Why do some people make progress while others seem stuck in the same place forever? Is there a secret? After all, there are a lot more people who want to make progress in their training than there are who actually do make progress.
At first glance it might be tempting to sort this out by using any number of exotic explanations, but in the end there's a direct link between motivation and progress. Highly motivated people move forward, and those with little
motivation tend to tread water or just sink. When you consider that lifting weights is hard work-and lifting weights to make maximum progress is very hard work-It's easy to understand why motivation is such a powerful determinant
of your success. 'So," you say, "I'll buy your theory, but that's the easy part. Tell me something I don't know that will help me boost my motivation."

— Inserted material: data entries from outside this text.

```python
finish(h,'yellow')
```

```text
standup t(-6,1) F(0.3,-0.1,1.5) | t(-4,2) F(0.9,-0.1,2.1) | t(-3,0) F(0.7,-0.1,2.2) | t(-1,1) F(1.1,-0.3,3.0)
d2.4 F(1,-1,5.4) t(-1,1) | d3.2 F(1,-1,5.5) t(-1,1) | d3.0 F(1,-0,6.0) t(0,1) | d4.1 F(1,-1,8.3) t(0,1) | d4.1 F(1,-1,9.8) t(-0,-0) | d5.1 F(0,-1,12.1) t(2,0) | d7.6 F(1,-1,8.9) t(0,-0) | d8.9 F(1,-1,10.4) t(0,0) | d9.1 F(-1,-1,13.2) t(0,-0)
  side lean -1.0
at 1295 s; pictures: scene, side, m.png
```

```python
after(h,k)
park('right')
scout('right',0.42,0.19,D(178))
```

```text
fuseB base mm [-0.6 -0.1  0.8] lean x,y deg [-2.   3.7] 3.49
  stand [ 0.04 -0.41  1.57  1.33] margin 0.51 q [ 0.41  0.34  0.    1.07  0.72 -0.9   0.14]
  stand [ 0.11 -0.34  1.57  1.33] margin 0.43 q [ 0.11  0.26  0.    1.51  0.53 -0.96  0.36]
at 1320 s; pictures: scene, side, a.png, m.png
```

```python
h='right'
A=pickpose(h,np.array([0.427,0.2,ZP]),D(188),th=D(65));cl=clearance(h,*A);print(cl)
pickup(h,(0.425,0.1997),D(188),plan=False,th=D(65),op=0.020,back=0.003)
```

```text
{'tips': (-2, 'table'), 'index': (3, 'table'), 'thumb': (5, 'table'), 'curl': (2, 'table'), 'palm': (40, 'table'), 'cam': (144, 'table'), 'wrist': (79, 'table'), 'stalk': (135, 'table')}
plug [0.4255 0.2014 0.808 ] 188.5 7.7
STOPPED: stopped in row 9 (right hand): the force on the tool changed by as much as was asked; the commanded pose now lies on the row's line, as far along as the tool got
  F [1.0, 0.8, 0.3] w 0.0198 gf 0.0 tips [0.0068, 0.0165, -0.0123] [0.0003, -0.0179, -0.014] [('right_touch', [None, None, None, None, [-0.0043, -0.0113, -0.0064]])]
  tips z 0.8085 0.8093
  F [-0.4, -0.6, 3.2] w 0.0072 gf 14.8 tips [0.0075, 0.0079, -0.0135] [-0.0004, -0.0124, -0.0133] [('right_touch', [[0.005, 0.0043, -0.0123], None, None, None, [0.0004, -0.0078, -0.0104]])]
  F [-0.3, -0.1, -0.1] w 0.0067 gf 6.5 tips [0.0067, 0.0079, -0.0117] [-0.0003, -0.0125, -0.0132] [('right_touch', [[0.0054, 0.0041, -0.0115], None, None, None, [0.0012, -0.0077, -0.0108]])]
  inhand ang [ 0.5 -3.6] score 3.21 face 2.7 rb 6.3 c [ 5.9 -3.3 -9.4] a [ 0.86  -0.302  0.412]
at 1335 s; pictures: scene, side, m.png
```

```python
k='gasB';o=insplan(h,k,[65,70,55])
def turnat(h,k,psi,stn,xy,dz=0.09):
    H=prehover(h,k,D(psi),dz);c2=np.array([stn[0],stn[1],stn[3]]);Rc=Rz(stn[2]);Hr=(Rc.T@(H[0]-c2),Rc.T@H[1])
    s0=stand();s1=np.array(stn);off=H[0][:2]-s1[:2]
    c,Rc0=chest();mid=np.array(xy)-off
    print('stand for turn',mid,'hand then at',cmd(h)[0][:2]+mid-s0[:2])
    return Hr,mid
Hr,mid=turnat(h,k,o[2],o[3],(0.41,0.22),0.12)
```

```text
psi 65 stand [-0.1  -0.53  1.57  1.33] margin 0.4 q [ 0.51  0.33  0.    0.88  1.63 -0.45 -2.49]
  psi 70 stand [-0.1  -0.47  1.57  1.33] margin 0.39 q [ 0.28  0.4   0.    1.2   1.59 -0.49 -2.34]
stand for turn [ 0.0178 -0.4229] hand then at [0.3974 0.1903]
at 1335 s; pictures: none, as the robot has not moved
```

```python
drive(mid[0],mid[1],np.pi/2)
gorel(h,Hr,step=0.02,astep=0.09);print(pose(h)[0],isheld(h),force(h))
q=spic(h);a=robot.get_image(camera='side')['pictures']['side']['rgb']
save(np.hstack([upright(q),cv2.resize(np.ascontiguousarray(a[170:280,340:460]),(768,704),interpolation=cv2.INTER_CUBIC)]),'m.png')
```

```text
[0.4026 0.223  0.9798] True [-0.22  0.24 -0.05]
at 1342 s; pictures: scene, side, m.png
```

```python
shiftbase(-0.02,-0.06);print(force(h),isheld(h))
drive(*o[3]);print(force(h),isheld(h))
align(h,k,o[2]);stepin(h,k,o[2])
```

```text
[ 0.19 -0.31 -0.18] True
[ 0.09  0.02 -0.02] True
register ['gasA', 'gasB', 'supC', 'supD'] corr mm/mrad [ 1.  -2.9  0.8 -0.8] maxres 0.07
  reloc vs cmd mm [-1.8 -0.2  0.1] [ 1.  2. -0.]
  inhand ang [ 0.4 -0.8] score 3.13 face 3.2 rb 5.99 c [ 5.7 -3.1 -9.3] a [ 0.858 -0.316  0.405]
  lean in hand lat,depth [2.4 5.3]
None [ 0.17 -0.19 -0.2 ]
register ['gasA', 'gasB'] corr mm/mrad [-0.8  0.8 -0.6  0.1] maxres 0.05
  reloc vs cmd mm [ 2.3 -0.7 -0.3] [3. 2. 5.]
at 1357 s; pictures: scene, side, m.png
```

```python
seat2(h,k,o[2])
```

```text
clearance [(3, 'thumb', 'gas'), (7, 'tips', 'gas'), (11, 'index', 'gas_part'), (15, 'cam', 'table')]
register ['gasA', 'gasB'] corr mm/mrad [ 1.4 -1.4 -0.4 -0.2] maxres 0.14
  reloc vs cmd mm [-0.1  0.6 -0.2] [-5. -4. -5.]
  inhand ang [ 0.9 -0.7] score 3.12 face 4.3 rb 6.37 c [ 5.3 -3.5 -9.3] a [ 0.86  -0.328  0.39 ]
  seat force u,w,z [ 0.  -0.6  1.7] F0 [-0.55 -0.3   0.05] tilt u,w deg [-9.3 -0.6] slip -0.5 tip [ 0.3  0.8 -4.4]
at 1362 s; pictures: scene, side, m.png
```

Standard approaches to boosting motivation rely on such time-honored techniques as the classic pep talk: "Come on, you I can do it!" This is also known as the win-this one-for-the-Gipper strategy Sometimes a little edge is added by
including an element of threat or fear ("If you don't do this…" ) or an element of embarrassment or ridicule ("Even my grandmother could...'). Despite their outward differences, all of these approaches depend on conscious mental
processes-they're designed to work with your full awareness of what's going on. There's certainly nothing wrong with this strategy, but what if we could manage to bring unconscious processes into the mix? Is it possible to use your
unconscious mind to boost motivation and trigger more progress?
For a long time unconscious mental processes were in relative disfavor with research psychologists, but for the past decade or so they've been making a comeback. One of the lessons learned from this research is that our minds react
automatically to things around us, before we are even conscious of them. These automatic reactions can influence both our thinking and our behavior. Let's introduce two tools for boosting your motivation and improving your
performance by putting your unconscious mind to work.
The first technique is called "priming." It works by getting your unconscious mind to influence what you think and do. For example, in one study research psychologists
primed subjects with stereotypes of old people and then timed how fast they walked down the halt when they thought the experiment was over, compared to subjects who hadn't been primed that way. The primed subjects walked slower.
Highlighting the power of the unconscious mind, the primes used in this research were words like "Florida," "bingo," "forgetful," words that were associated with stereotypes of the elderly but were not related to physical attributes.
Once primed, the unconscious mind went to work.
You can prime yourself for the type of training that leads to progress by using cues that encourage your unconscious mind to spur you on. For example, bodybuilders have a long tradition of using inspiring photographs to help trigger
high-octane workouts. Keep your motivation high by fueling your unconscious mind with visual images of the body you want and also of the effort required to get it. Talking about effort, we know an Olympic lifter who watches a videotape
of world champions training right before he works out. He does this because he noticed that the top guys are the ones who train the hardest, so he primes his brain with images of them performing gut-busting workouts. He swears it does
the trick. Whatever your specific approach, the important thing is to find cues that stimulate the type of drive needed to reach your goal.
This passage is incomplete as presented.